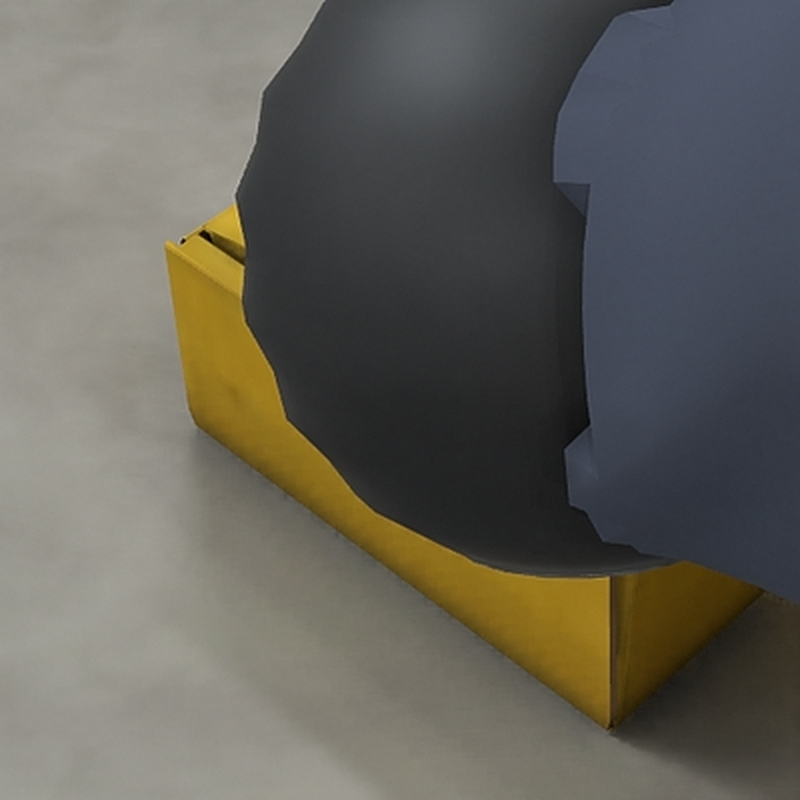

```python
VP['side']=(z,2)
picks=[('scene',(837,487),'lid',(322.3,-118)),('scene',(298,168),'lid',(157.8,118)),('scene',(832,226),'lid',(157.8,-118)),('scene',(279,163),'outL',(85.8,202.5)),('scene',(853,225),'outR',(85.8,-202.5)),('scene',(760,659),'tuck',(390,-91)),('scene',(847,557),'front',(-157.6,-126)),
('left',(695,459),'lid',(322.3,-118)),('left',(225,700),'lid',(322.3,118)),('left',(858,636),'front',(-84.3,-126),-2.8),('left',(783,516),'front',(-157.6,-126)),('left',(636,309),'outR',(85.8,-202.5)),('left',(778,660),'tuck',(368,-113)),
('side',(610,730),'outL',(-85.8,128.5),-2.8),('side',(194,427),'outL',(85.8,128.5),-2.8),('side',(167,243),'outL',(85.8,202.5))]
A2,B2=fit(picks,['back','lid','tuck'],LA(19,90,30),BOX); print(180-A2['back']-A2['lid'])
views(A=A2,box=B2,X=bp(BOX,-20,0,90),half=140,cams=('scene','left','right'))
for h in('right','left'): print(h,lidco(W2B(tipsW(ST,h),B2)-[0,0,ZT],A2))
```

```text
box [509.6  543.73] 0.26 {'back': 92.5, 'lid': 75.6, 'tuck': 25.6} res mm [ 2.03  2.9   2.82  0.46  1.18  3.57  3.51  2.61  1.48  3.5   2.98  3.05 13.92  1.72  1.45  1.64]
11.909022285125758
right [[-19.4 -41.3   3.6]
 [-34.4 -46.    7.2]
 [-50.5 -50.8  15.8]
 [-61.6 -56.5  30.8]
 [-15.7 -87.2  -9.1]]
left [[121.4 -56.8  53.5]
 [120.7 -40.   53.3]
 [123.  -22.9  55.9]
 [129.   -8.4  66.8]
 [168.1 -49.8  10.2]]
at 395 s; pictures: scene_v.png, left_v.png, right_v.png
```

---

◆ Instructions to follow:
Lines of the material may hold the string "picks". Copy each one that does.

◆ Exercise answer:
picks=[('scene',(837,487),'lid',(322.3,-118)),('scene',(298,168),'lid',(157.8,118)),('scene',(832,226),'lid',(157.8,-118)),('scene',(279,163),'outL',(85.8,202.5)),('scene',(853,225),'outR',(85.8,-202.5)),('scene',(760,659),'tuck',(390,-91)),('scene',(847,557),'front',(-157.6,-126)),
A2,B2=fit(picks,['back','lid','tuck'],LA(19,90,30),BOX); print(180-A2['back']-A2['lid'])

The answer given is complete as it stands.